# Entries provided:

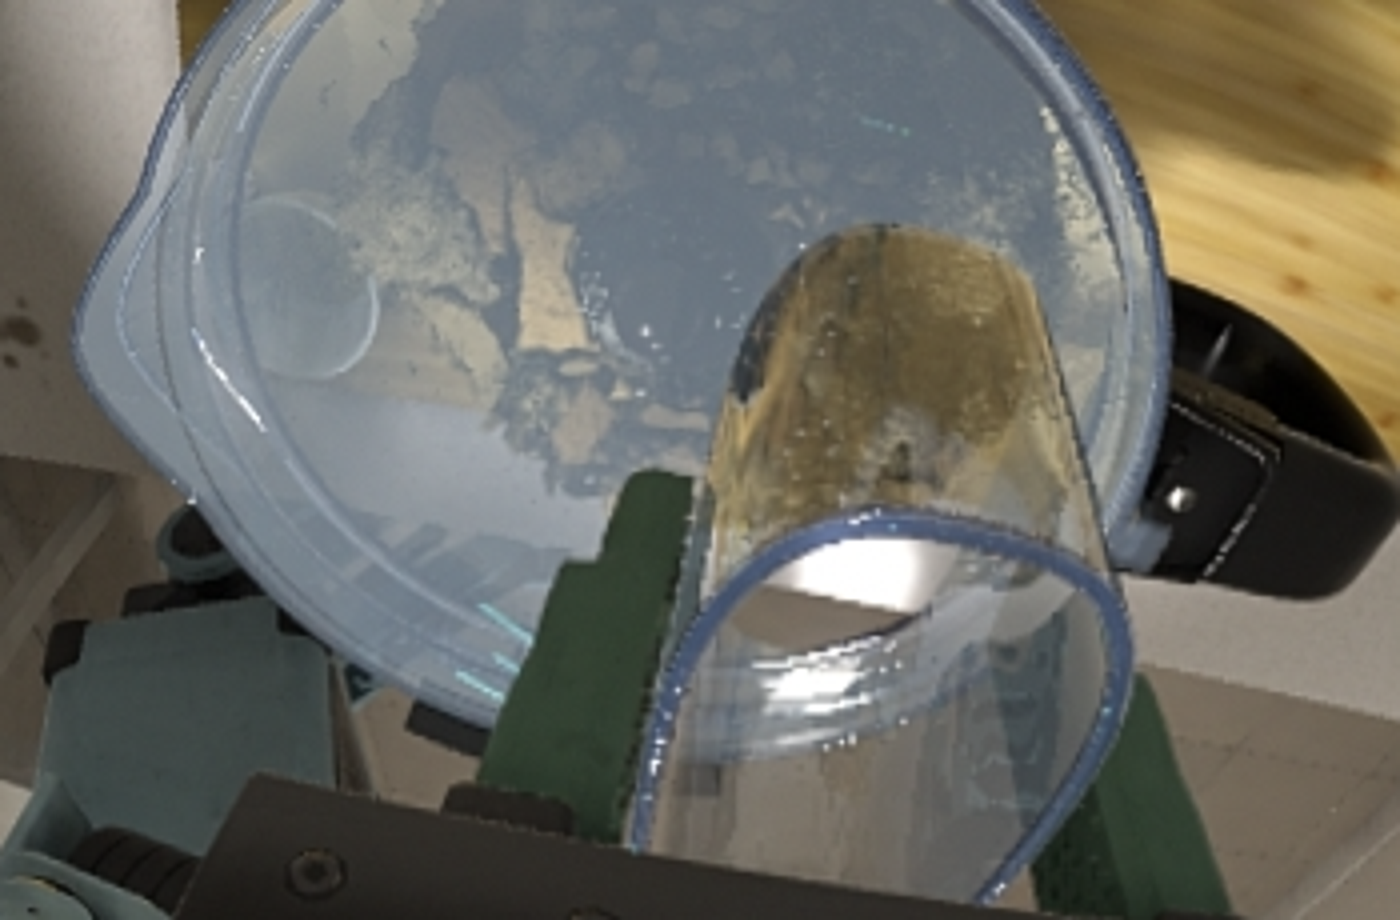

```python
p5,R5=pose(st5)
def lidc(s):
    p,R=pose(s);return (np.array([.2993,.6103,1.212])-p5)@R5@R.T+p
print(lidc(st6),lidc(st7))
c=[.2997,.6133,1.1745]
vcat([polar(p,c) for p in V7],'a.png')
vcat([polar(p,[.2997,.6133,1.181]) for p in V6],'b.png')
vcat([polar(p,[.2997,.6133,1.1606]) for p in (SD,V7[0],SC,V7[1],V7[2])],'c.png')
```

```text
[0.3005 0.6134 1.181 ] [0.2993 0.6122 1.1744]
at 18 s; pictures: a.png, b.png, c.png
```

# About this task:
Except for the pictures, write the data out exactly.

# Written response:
```python
p5,R5=pose(st5)
def lidc(s):
    p,R=pose(s);return (np.array([.2993,.6103,1.212])-p5)@R5@R.T+p
print(lidc(st6),lidc(st7))
c=[.2997,.6133,1.1745]
vcat([polar(p,c) for p in V7],'a.png')
vcat([polar(p,[.2997,.6133,1.181]) for p in V6],'b.png')
vcat([polar(p,[.2997,.6133,1.1606]) for p in (SD,V7[0],SC,V7[1],V7[2])],'c.png')
```

```text
[0.3005 0.6134 1.181 ] [0.2993 0.6122 1.1744]
at 18 s; pictures: a.png, b.png, c.png
```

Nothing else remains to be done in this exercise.